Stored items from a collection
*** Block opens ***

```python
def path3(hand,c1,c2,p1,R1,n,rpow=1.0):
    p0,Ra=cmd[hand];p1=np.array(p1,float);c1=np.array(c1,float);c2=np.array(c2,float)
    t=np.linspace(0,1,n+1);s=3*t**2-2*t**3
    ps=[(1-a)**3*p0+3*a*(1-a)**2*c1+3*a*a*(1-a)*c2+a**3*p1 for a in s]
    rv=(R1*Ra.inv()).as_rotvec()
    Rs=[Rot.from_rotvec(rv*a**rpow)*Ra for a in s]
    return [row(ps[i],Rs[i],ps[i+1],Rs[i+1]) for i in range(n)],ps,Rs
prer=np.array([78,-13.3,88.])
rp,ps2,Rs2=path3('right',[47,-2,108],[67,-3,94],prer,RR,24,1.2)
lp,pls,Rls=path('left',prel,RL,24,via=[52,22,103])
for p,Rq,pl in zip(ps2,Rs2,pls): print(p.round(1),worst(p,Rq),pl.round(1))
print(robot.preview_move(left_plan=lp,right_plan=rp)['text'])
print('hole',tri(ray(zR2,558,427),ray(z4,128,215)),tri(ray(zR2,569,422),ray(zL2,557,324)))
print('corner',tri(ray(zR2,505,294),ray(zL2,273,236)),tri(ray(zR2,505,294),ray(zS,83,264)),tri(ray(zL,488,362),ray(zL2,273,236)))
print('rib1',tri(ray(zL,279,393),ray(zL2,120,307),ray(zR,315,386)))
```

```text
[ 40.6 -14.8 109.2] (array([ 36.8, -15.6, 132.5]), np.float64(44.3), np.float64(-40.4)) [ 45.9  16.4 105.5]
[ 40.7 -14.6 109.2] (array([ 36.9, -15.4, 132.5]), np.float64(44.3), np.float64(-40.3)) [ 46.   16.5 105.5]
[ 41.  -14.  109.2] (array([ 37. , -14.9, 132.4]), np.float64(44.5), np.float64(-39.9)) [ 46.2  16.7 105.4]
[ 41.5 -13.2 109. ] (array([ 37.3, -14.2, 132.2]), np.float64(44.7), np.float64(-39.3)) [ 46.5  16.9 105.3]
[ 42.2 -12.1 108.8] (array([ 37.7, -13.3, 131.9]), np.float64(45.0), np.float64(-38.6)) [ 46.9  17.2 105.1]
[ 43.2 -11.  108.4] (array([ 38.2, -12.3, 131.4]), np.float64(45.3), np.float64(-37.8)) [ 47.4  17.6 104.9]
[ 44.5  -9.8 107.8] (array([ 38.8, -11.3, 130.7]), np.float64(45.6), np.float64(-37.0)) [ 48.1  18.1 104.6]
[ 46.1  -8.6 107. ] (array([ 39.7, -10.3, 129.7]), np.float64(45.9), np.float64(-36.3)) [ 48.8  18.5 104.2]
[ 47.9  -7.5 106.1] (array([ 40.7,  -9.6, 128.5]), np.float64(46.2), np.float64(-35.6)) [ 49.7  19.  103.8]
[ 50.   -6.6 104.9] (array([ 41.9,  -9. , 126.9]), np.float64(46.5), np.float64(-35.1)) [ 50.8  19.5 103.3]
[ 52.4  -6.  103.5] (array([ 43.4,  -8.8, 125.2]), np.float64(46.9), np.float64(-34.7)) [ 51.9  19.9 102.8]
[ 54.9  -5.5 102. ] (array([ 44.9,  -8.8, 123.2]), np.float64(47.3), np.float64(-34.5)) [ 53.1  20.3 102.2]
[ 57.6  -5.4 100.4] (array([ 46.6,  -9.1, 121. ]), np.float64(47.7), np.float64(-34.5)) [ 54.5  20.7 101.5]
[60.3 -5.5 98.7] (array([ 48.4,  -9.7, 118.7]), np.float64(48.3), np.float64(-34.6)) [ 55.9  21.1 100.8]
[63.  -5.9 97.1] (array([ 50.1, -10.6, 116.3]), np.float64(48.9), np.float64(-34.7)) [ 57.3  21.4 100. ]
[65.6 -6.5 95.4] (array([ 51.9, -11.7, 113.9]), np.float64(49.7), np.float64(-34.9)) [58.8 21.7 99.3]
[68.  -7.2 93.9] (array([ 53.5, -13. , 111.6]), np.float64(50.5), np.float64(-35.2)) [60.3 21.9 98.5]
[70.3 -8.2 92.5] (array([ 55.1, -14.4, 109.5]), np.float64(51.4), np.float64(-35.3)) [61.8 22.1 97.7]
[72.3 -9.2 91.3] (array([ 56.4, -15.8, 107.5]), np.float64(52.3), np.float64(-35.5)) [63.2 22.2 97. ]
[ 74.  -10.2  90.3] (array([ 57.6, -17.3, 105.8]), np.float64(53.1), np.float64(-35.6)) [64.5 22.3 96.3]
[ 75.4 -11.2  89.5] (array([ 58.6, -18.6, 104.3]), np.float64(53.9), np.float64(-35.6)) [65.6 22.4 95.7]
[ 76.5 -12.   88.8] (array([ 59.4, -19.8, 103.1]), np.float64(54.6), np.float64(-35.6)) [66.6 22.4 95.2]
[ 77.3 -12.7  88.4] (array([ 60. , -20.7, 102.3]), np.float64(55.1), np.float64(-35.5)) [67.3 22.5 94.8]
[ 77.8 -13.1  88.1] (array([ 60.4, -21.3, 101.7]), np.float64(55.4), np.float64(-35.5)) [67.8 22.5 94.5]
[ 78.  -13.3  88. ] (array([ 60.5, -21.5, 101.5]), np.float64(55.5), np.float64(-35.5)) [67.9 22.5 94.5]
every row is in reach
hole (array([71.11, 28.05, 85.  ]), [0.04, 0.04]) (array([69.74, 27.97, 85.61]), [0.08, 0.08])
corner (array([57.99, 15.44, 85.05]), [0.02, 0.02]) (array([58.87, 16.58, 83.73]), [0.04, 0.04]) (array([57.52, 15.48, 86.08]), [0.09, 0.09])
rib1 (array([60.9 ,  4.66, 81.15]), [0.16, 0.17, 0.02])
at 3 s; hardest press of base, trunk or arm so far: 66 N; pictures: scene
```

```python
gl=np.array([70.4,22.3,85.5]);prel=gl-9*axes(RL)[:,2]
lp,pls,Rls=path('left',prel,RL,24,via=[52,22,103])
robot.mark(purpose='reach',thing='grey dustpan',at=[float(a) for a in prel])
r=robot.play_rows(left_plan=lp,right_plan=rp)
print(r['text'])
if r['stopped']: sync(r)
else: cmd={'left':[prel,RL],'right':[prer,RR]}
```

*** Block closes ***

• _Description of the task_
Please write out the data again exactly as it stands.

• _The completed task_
```python
def path3(hand,c1,c2,p1,R1,n,rpow=1.0):
    p0,Ra=cmd[hand];p1=np.array(p1,float);c1=np.array(c1,float);c2=np.array(c2,float)
    t=np.linspace(0,1,n+1);s=3*t**2-2*t**3
    ps=[(1-a)**3*p0+3*a*(1-a)**2*c1+3*a*a*(1-a)*c2+a**3*p1 for a in s]
    rv=(R1*Ra.inv()).as_rotvec()
    Rs=[Rot.from_rotvec(rv*a**rpow)*Ra for a in s]
    return [row(ps[i],Rs[i],ps[i+1],Rs[i+1]) for i in range(n)],ps,Rs
prer=np.array([78,-13.3,88.])
rp,ps2,Rs2=path3('right',[47,-2,108],[67,-3,94],prer,RR,24,1.2)
lp,pls,Rls=path('left',prel,RL,24,via=[52,22,103])
for p,Rq,pl in zip(ps2,Rs2,pls): print(p.round(1),worst(p,Rq),pl.round(1))
print(robot.preview_move(left_plan=lp,right_plan=rp)['text'])
print('hole',tri(ray(zR2,558,427),ray(z4,128,215)),tri(ray(zR2,569,422),ray(zL2,557,324)))
print('corner',tri(ray(zR2,505,294),ray(zL2,273,236)),tri(ray(zR2,505,294),ray(zS,83,264)),tri(ray(zL,488,362),ray(zL2,273,236)))
print('rib1',tri(ray(zL,279,393),ray(zL2,120,307),ray(zR,315,386)))
```

```text
[ 40.6 -14.8 109.2] (array([ 36.8, -15.6, 132.5]), np.float64(44.3), np.float64(-40.4)) [ 45.9  16.4 105.5]
[ 40.7 -14.6 109.2] (array([ 36.9, -15.4, 132.5]), np.float64(44.3), np.float64(-40.3)) [ 46.   16.5 105.5]
[ 41.  -14.  109.2] (array([ 37. , -14.9, 132.4]), np.float64(44.5), np.float64(-39.9)) [ 46.2  16.7 105.4]
[ 41.5 -13.2 109. ] (array([ 37.3, -14.2, 132.2]), np.float64(44.7), np.float64(-39.3)) [ 46.5  16.9 105.3]
[ 42.2 -12.1 108.8] (array([ 37.7, -13.3, 131.9]), np.float64(45.0), np.float64(-38.6)) [ 46.9  17.2 105.1]
[ 43.2 -11.  108.4] (array([ 38.2, -12.3, 131.4]), np.float64(45.3), np.float64(-37.8)) [ 47.4  17.6 104.9]
[ 44.5  -9.8 107.8] (array([ 38.8, -11.3, 130.7]), np.float64(45.6), np.float64(-37.0)) [ 48.1  18.1 104.6]
[ 46.1  -8.6 107. ] (array([ 39.7, -10.3, 129.7]), np.float64(45.9), np.float64(-36.3)) [ 48.8  18.5 104.2]
[ 47.9  -7.5 106.1] (array([ 40.7,  -9.6, 128.5]), np.float64(46.2), np.float64(-35.6)) [ 49.7  19.  103.8]
[ 50.   -6.6 104.9] (array([ 41.9,  -9. , 126.9]), np.float64(46.5), np.float64(-35.1)) [ 50.8  19.5 103.3]
[ 52.4  -6.  103.5] (array([ 43.4,  -8.8, 125.2]), np.float64(46.9), np.float64(-34.7)) [ 51.9  19.9 102.8]
[ 54.9  -5.5 102. ] (array([ 44.9,  -8.8, 123.2]), np.float64(47.3), np.float64(-34.5)) [ 53.1  20.3 102.2]
[ 57.6  -5.4 100.4] (array([ 46.6,  -9.1, 121. ]), np.float64(47.7), np.float64(-34.5)) [ 54.5  20.7 101.5]
[60.3 -5.5 98.7] (array([ 48.4,  -9.7, 118.7]), np.float64(48.3), np.float64(-34.6)) [ 55.9  21.1 100.8]
[63.  -5.9 97.1] (array([ 50.1, -10.6, 116.3]), np.float64(48.9), np.float64(-34.7)) [ 57.3  21.4 100. ]
[65.6 -6.5 95.4] (array([ 51.9, -11.7, 113.9]), np.float64(49.7), np.float64(-34.9)) [58.8 21.7 99.3]
[68.  -7.2 93.9] (array([ 53.5, -13. , 111.6]), np.float64(50.5), np.float64(-35.2)) [60.3 21.9 98.5]
[70.3 -8.2 92.5] (array([ 55.1, -14.4, 109.5]), np.float64(51.4), np.float64(-35.3)) [61.8 22.1 97.7]
[72.3 -9.2 91.3] (array([ 56.4, -15.8, 107.5]), np.float64(52.3), np.float64(-35.5)) [63.2 22.2 97. ]
[ 74.  -10.2  90.3] (array([ 57.6, -17.3, 105.8]), np.float64(53.1), np.float64(-35.6)) [64.5 22.3 96.3]
[ 75.4 -11.2  89.5] (array([ 58.6, -18.6, 104.3]), np.float64(53.9), np.float64(-35.6)) [65.6 22.4 95.7]
[ 76.5 -12.   88.8] (array([ 59.4, -19.8, 103.1]), np.float64(54.6), np.float64(-35.6)) [66.6 22.4 95.2]
[ 77.3 -12.7  88.4] (array([ 60. , -20.7, 102.3]), np.float64(55.1), np.float64(-35.5)) [67.3 22.5 94.8]
[ 77.8 -13.1  88.1] (array([ 60.4, -21.3, 101.7]), np.float64(55.4), np.float64(-35.5)) [67.8 22.5 94.5]
[ 78.  -13.3  88. ] (array([ 60.5, -21.5, 101.5]), np.float64(55.5), np.float64(-35.5)) [67.9 22.5 94.5]
every row is in reach
hole (array([71.11, 28.05, 85.  ]), [0.04, 0.04]) (array([69.74, 27.97, 85.61]), [0.08, 0.08])
corner (array([57.99, 15.44, 85.05]), [0.02, 0.02]) (array([58.87, 16.58, 83.73]), [0.04, 0.04]) (array([57.52, 15.48, 86.08]), [0.09, 0.09])
rib1 (array([60.9 ,  4.66, 81.15]), [0.16, 0.17, 0.02])
at 3 s; hardest press of base, trunk or arm so far: 66 N; pictures: scene
```

```python
gl=np.array([70.4,22.3,85.5]);prel=gl-9*axes(RL)[:,2]
lp,pls,Rls=path('left',prel,RL,24,via=[52,22,103])
robot.mark(purpose='reach',thing='grey dustpan',at=[float(a) for a in prel])
r=robot.play_rows(left_plan=lp,right_plan=rp)
print(r['text'])
if r['stopped']: sync(r)
else: cmd={'left':[prel,RL],'right':[prer,RR]}
```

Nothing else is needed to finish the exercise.